SCHEDULES

[F1SCHEDULE 3N.I.RULES FOR VALUING POLICIES AND LIABILITIES

F1Rep. with saving, 1973 c. 58; 1976 NI 3; 1980 c. 25

Life PoliciesN.I.

1(1)The value of a life policy shall be the difference between the present value of the reversion in the sum assured according to the contingency upon which it is payable, including any bonus or addition thereto made before the commencement of the winding up, and the present value of the future annual premiums.N.I.

(2)In calculating such present values interest shall be assumed at such rate, and the rate of mortality according to such tables, as the court may direct.

(3)The premium to be calculated shall be such premium as according to the said rate of interest and rate of mortality is sufficient to provide for the risk incurred by the office in issuing the policy, exclusive of any addition thereto for office expenses and other charges.

N.I.Annuities

2N.I.An annuity shall be valued according to the tables used by the company which granted the annuity at the time of granting it, or, where those tables cannot be ascertained or adopted to the satisfaction of the court, according to such rate of interest and table of mortality as the court may direct.
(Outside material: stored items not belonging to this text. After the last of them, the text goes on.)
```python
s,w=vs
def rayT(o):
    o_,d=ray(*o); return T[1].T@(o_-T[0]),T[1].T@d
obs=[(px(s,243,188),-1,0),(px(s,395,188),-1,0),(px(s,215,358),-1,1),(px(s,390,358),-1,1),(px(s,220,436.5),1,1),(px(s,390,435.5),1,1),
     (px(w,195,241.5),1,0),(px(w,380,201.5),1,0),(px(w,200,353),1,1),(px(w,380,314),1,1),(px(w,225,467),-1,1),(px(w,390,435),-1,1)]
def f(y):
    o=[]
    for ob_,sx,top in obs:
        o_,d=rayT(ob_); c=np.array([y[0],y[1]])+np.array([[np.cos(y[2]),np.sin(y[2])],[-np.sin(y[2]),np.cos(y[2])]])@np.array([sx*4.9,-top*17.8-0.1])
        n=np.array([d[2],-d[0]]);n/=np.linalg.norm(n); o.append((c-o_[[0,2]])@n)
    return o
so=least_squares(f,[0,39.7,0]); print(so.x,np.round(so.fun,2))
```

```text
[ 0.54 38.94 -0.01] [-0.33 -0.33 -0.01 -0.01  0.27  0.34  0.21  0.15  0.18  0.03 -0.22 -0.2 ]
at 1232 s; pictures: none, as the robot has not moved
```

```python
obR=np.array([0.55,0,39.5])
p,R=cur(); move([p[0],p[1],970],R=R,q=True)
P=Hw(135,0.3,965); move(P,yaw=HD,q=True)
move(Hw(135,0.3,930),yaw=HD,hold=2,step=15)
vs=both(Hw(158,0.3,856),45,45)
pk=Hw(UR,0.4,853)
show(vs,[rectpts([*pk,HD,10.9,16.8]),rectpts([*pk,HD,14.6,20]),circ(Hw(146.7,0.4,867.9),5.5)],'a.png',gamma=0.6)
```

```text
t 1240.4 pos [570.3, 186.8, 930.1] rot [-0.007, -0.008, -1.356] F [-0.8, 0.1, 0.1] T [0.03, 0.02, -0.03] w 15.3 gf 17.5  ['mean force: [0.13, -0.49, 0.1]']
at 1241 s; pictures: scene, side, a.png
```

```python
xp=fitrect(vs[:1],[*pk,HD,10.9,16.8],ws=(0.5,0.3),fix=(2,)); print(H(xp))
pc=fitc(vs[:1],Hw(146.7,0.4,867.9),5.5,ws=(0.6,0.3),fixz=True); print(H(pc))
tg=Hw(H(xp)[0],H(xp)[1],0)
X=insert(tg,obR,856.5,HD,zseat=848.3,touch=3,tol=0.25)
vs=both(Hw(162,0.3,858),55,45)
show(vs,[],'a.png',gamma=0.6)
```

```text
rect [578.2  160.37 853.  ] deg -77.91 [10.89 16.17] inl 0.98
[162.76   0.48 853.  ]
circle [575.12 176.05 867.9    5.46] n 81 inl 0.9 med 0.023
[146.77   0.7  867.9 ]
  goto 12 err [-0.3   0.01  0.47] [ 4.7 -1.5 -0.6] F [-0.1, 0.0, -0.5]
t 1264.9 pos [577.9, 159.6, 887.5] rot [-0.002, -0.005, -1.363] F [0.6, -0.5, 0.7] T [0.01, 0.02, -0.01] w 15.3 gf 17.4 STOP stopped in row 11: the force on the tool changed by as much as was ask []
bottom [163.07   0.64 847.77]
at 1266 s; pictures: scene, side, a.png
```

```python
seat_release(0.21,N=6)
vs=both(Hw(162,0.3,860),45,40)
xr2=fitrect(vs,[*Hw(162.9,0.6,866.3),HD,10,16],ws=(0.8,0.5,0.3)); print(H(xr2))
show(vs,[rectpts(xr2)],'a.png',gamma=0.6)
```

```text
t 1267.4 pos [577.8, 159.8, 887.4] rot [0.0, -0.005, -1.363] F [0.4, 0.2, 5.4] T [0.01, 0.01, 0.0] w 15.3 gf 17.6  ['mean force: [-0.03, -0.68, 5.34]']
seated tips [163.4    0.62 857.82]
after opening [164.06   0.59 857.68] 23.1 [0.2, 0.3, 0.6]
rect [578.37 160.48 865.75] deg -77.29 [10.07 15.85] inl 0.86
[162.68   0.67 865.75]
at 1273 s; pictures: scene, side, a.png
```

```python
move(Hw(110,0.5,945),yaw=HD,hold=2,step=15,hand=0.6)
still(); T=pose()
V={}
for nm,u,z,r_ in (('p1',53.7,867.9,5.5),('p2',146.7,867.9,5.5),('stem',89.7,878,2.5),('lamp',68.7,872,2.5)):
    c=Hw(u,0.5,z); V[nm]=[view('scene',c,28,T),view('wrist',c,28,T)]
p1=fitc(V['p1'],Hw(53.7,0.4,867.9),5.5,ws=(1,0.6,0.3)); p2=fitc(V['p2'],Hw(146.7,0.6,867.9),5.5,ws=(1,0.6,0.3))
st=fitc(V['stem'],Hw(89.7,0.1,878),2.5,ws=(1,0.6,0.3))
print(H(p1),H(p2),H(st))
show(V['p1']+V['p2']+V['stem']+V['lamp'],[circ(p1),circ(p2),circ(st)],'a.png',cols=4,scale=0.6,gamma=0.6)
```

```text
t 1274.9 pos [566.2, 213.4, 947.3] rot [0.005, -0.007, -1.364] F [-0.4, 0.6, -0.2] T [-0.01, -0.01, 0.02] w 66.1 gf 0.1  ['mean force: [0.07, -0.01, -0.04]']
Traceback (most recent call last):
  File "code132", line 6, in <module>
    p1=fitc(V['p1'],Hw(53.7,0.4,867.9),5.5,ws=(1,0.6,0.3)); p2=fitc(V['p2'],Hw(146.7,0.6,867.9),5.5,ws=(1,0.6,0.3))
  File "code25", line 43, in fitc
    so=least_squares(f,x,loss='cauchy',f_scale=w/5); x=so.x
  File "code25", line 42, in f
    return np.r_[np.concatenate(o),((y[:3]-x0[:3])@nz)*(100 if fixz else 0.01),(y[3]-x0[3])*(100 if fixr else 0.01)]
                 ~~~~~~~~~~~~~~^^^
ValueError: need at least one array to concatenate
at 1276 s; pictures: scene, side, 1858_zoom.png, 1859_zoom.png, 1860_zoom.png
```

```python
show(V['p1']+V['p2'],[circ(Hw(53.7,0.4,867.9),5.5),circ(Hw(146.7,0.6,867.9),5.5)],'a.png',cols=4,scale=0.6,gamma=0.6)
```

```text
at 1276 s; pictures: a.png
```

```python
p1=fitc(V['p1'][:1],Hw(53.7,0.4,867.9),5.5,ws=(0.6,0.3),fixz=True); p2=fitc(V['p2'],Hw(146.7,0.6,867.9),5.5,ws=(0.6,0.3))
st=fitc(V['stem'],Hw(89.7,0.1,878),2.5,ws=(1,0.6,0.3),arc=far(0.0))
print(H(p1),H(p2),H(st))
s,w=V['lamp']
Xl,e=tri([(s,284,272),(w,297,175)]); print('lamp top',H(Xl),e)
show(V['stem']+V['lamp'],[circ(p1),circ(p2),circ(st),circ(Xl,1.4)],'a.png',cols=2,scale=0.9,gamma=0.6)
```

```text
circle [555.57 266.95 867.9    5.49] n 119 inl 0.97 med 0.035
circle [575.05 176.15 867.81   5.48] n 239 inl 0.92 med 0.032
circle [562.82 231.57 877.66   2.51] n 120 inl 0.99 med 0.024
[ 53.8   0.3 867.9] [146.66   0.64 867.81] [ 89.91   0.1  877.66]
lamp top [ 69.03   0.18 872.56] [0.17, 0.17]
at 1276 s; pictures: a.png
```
N.I.Capital redemption policies

3(1)The value of a capital redemption policy shall be the difference between the present value of the sum assured according to the date at which it is payable, including any bonus or addition thereto made before the commencement of the winding up, and the present value of the future annual premiums.N.I.

(2)In calculating such present values, interest shall be assumed at such rate as the court may direct.

(3)The premium to be calculated shall be such premium as, according to the said rate of interest, is sufficient to provide for the sum assured by the policy, exclusive of any addition thereto for office expenses and other charges.